LLM4Cell: Uma Análise de Modelos de Linguagem de Grande Escala e Agentes para Biologia de Célula Única
LLM4Cell: A Survey of Large Language and Agentic Models for Single-Cell Biology
October 9, 2025
Autores: Sajib Acharjee Dip, Adrika Zafor, Bikash Kumar Paul, Uddip Acharjee Shuvo, Muhit Islam Emon, Xuan Wang, Liqing Zhang
cs.AI
Resumo
Modelos de linguagem de grande escala (LLMs) e frameworks agentes emergentes estão começando a transformar a biologia de célula única ao permitir raciocínio em linguagem natural, anotação generativa e integração de dados multimodais. No entanto, o progresso permanece fragmentado entre modalidades de dados, arquiteturas e padrões de avaliação. O LLM4Cell apresenta o primeiro levantamento unificado de 58 modelos fundamentais e agentes desenvolvidos para pesquisa em célula única, abrangendo modalidades de RNA, ATAC, multi-ômicas e espaciais. Categorizamos esses métodos em cinco famílias — fundamentais, ponte-texto, espaciais, multimodais, epigenômicos e agentes — e os mapeamos para oito tarefas analíticas principais, incluindo anotação, modelagem de trajetória e perturbação, e previsão de resposta a drogas. Com base em mais de 40 conjuntos de dados públicos, analisamos a adequação de benchmarks, diversidade de dados e restrições éticas ou de escalabilidade, e avaliamos os modelos em 10 dimensões de domínio, cobrindo fundamentação biológica, alinhamento multi-ômico, justiça, privacidade e explicabilidade. Ao vincular conjuntos de dados, modelos e domínios de avaliação, o LLM4Cell fornece a primeira visão integrada da inteligência de célula única impulsionada por linguagem e delineia desafios abertos em interpretabilidade, padronização e desenvolvimento confiável de modelos.
English
Large language models (LLMs) and emerging agentic frameworks are beginning to
transform single-cell biology by enabling natural-language reasoning,
generative annotation, and multimodal data integration.

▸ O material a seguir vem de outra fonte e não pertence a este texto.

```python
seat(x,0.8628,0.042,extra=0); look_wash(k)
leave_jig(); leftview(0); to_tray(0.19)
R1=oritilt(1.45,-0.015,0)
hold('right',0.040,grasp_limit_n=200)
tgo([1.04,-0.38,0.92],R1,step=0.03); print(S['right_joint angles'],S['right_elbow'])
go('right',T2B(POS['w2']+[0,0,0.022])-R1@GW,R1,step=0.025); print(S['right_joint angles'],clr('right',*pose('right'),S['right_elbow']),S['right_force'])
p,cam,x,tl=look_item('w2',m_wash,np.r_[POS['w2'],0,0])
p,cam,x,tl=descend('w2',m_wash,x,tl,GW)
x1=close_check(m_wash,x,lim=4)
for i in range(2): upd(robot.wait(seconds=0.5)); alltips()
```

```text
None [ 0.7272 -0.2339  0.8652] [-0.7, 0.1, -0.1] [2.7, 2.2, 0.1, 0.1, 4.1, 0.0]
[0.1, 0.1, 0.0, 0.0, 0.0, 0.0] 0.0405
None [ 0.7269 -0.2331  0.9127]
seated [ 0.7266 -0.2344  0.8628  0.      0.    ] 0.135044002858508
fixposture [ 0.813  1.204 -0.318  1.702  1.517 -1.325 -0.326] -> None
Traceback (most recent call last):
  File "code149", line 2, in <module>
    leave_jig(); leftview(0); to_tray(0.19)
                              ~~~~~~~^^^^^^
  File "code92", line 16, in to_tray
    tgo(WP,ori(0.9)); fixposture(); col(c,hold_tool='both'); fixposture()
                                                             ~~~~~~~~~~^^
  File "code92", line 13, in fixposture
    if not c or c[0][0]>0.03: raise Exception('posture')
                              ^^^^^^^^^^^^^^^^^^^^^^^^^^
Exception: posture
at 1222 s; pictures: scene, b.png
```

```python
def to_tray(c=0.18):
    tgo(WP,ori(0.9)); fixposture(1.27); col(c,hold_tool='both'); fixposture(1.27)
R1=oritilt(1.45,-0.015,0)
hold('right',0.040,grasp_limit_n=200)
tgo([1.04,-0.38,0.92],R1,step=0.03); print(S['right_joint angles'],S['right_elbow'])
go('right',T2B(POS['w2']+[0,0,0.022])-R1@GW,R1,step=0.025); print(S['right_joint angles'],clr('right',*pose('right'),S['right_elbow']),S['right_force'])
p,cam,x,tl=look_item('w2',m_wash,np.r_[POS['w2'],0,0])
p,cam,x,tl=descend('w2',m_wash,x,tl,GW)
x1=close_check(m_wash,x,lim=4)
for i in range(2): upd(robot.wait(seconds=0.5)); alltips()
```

However, progress
remains fragmented across data modalities, architectures, and evaluation
standards. LLM4Cell presents the first unified survey of 58 foundation and
agentic models developed for single-cell research, spanning RNA, ATAC,
multi-omic, and spatial modalities. We categorize these methods into five
families-foundation, text-bridge, spatial, multimodal, epigenomic, and
agentic-and map them to eight key analytical tasks including annotation,
trajectory and perturbation modeling, and drug-response prediction. Drawing on
over 40 public datasets, we analyze benchmark suitability, data diversity, and
ethical or scalability constraints, and evaluate models across 10 domain
dimensions covering biological grounding, multi-omics alignment, fairness,
privacy, and explainability. By linking datasets, models, and evaluation
domains, LLM4Cell provides the first integrated view of language-driven
single-cell intelligence and outlines open challenges in interpretability,
standardization, and trustworthy model development.